Gever’de hâlâ çatışmaların yaşanmadığı mahalleler var. Buralara dönük top saldırıları olsa bile çatışmalar ağırlıkla sivillerin bulunmadığı mahallelerde yaşanıyor. Çatışma derken, bir ayrıntıya da dikkat çekmekte yarar var. Polis ve jandarma özel harekat timlerinin Gever’de ciddi bir sokak çatışmasına girdiği söylenemez. Mahalleler dışardan obüslerle ağır bombardımana tabi tutuluyor, girilen sokaklarda da evler bombalarla yerle bir edilerek ilerleme sağlanıyor. Bu da ölümleri artırıyor. Van’dayken, Gever’den 51 cenazenin Erzurum adli tıbba gönderildiğini, bunlardan 42’sinin kimliğinin tespit edilmediğini öğrendim. Bu sayı, Hakkari milletvekili Selma Irmak’ın açıklamasıyla tazelediğimiz bilgiye göre şu an 61 ve bunlardan 49’unun kimlik bilgileri hâlâ bilinmiyor.

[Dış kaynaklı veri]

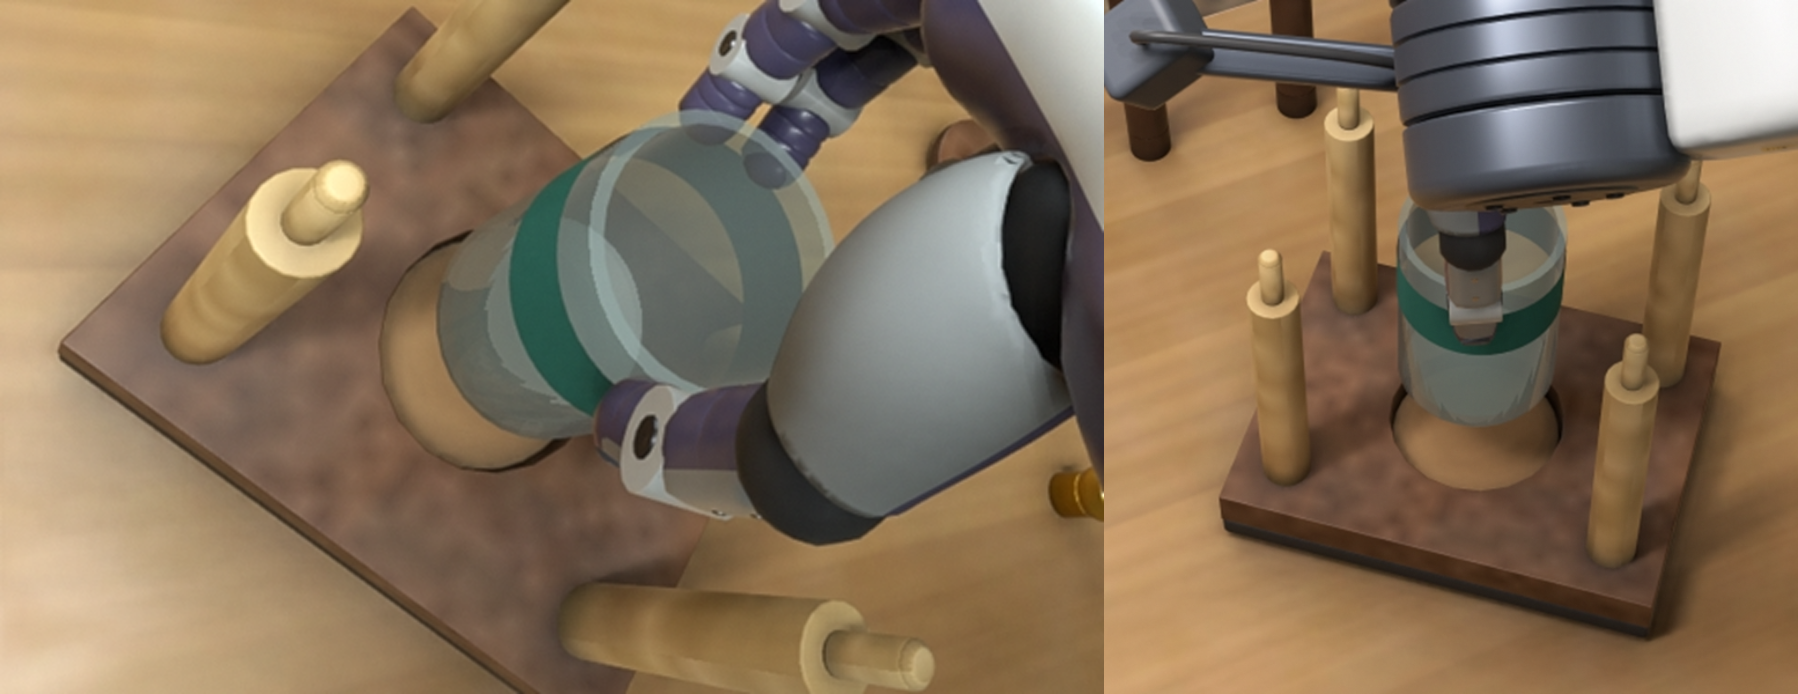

Çatışmaların önümüzdeki 8-10 gün içinde tamamen biteceği ve akabinde Silopi, Cizre ve Sur’da yaşandığı gibi bu kez ‘acele kamulaştırma’ amaçlı sokağa çıkma yasağının devam edeceği yönünde iddialar da var. Hükümet, Gever’i il yapmaya hazırlanıyor. Bunun için de çatışmaların bitmesinin, daha açık bir deyimle Cizre benzeri bir katliam yaşatılmasının akabinde ilçenin önemli bir bölümünün kamulaştırılıp TOKİ marifetiyle yeni binalar yapılacağı anlatılıyor. Bu binalara, Suriyeli göçmenlerin yerleştirilerek bölge demografisinin değiştirilmek isteneceğine dair iddialar da var.

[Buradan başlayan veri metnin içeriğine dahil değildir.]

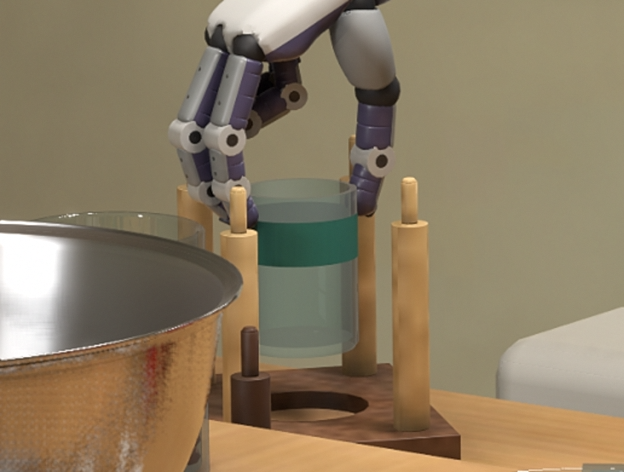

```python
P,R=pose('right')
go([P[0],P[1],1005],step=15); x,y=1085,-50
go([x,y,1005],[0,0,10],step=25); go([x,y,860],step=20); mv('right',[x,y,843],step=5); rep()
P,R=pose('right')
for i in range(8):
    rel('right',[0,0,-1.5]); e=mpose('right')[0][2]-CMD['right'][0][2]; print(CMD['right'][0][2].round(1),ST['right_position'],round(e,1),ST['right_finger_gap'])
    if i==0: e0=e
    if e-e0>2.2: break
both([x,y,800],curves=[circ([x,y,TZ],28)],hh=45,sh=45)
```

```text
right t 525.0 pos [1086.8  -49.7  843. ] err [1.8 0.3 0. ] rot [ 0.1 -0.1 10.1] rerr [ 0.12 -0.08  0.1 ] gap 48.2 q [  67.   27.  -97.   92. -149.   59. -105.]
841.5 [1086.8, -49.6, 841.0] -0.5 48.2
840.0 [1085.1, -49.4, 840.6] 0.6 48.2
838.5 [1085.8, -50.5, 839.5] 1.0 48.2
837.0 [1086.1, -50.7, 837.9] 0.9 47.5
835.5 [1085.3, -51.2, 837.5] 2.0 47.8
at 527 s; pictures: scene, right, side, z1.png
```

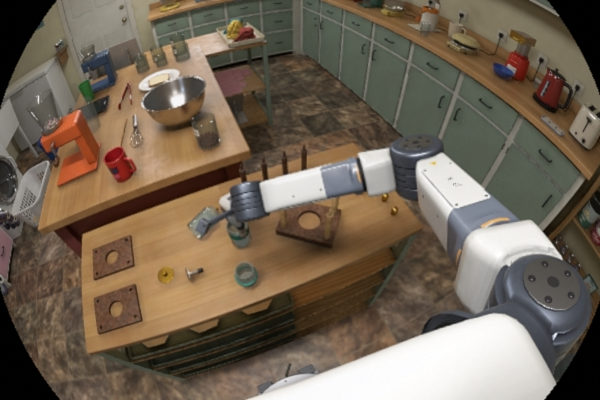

Bir başka iddia da bölgedeki Çeçen cihatçılarla ilgili söylenenler. Hükümetin emrindeki askeri güçler ile polisin arasında Çeçen kökenli bazı cihatçı militanların paramiliter güç olarak yer aldığını söyleyen çokça insan var. Bu iddianın kaynağı da bölgedeki korucular.

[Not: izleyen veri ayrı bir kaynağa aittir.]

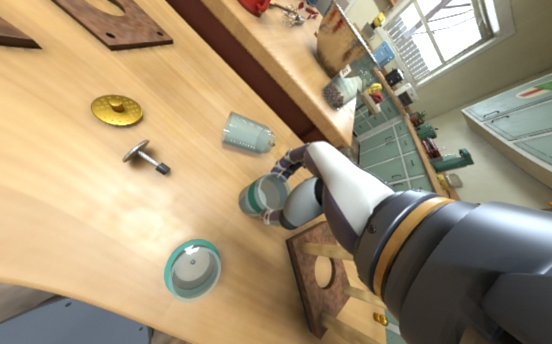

Van’dan edindiğimiz bilgilerle izlemeye çalıştığımız Gever’de durum bu.

Ağır baskı altındaki Gever, ciddi bir katliam riski ile karşı karşıya. Bölgedeki paramiliter güçlerin yalnız Gever’de değil neredeyse bölgedeki her noktada büyük katliamlar yapmaktan imtina etmeyecek kadar düşmanca bir tutum içinde davrandığı, uygulamalardan gözleniyor. Bölgedeki duyarlı insanların, HDP’li vekillerin, bir avuç gazetecinin tek yapabildiği ise yaşanan hak ihlallerini, cinayetleri, katliamları, yıkımları belgelemek. İnsanlar umutsuz da olsa belgelemeye önem veriyor. Bu belgelemeyi yapanlar, katliam ve yıkımların sorumlularının ilerde mutlaka yaptıklarının hesabını vereceğine inanıyor.